The National Land Commission (NLC) is yet to offer guidance on when the matter.

Mr Kimani said he had applied to the Capital Markets Authority seeking exemption from the take-over and merger rules that kick in once an investor’s equity reaches the 25 per cent mark.

“I am not planning to take over Kakuzi though I plan to raise my stake gradually to 29 per cent,” he said.

It remains to be seen whether the businessman’s increased shareholding will earn him the right to appoint one or more directors to the Kakuzi board. The firm mainly produces tea and avocado.

Mr Kimani says that while he is interested in nominating a director to the board, the company’s articles of association are silent on what entitles an investor to make such a move.

A director of Kakuzi, however, disputed Mr Kimani’s interpretation of his entitlements, adding that the businessman could sit on the company’s board if he wanted.

“With that level of shareholding, even the articles of association can be amended to bring him on board,” said the director who did not wish to be named.

“He has been approached informally before to become a director but he declined the offer — a perplexing decision for someone with such a significant stake.”

The Nairobi Securities Exchange-listed firm has eight directors, mostly nominees of UK-based Camellia Plc, which has a controlling 50.7 per cent stake. Camellia — which has agricultural, banking, manufacturing and insurance interests in 11 countries — is one of the British conglomerates that emerged after the UK’s parliament dissolved the notorious East India Company in 1874.

Starting with a single tea garden in India in 1889, the company expanded into other markets, including Kenya where it formed Eastern Produce, its other local subsidiary which grows tea.

It was not immediately clear when it bought into Kakuzi, which is the product of a 1966 merger between Kakuzi Fibrelands and Sisal Limited.

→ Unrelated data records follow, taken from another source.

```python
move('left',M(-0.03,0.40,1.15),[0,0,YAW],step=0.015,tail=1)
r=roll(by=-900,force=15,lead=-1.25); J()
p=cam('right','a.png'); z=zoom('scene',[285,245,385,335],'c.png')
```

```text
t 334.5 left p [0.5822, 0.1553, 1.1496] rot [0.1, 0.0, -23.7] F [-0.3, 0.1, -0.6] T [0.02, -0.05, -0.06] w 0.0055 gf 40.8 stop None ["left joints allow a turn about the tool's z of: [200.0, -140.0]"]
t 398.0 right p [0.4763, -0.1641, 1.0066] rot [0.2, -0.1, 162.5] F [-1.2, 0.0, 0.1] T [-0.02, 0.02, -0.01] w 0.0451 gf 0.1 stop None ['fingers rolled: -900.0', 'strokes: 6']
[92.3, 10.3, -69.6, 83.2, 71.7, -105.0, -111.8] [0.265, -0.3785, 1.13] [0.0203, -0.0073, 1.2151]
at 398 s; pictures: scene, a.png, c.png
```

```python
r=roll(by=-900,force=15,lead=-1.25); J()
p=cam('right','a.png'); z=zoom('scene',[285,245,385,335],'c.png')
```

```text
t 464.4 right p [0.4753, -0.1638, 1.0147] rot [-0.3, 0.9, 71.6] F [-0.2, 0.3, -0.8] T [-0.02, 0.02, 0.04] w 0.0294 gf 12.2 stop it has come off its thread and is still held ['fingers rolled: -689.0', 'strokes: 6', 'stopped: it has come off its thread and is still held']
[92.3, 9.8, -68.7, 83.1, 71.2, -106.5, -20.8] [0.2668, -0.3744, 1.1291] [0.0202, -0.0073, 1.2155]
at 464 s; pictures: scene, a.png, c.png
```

The amalgamated entity was the successor of agricultural ventures by settlers Donald Seth-Smith and Lord Cranworth who acquired some 25,000 acres in Murang’a’s former Kakuzi division.

The thousands of squatters at Kakuzi claim they are descendants of Kenyans who were dispossessed of their land after the colonial government rejected their customary land tenure rights in the 1930s.

The group lost any hope of returning to the land after the independence post-colonial government adopted a “willing buyer, willing seller” policy in the 1960s.

The free market policy saw wealthy Kenyans and well-connected politicians acquire the bulk of land previously held by settlers, leaving a legacy of squatters including those at Kakuzi.

Mr Kimani says that while Kakuzi is unlikely to ever donate land to the squatters, some of who work on its farms, it should accord them basic rights, including that of free movement within its properties.

The company’s closure of roads and footpaths has stoked controversy for decades, sparking protests in some instances.

Mr Kimani was born in one of the Kakuzi estates in 1944 and even worked for the company as a youngster. His education would later land him a long career as an agriculturalist.

His journey to becoming a billionaire began in the late 1970s when he started buying shares of publicly traded firms.

One of the most understated Kenyan billionaires, Mr Kimani’s steady investment has seen him accumulate shares in public listed companies worth over Sh3 billion.

He held a two per cent equity in Kakuzi for several years until 2006 when he started buying an average of 2.5 per cent stake per year to reach the current all-time high.

Mr Kimani has also accumulated major stakes at East African Breweries with shares worth Sh852 million, Nation Media Group (Sh748 million), Centum (Sh372 million) and Safaricom (Sh153 million) among other NSE-listed firms.

Despite his wealth and transformation, Mr Kimani says he feels a high sense of duty to his peasant roots.

“The welfare of Kakuzi squatters is very important to me. It weighs heavily on me. My Kakuzi shareholding is not just about investment,” he said.

It remains to be seen how the investor intends to influence the company’s uneasy relationship with the squatters.

His will be a rare form of shareholder activism in corporate Kenya as he prioritises Kakuzi’s relations with the community ahead of typical issues like investment returns and dividend policy.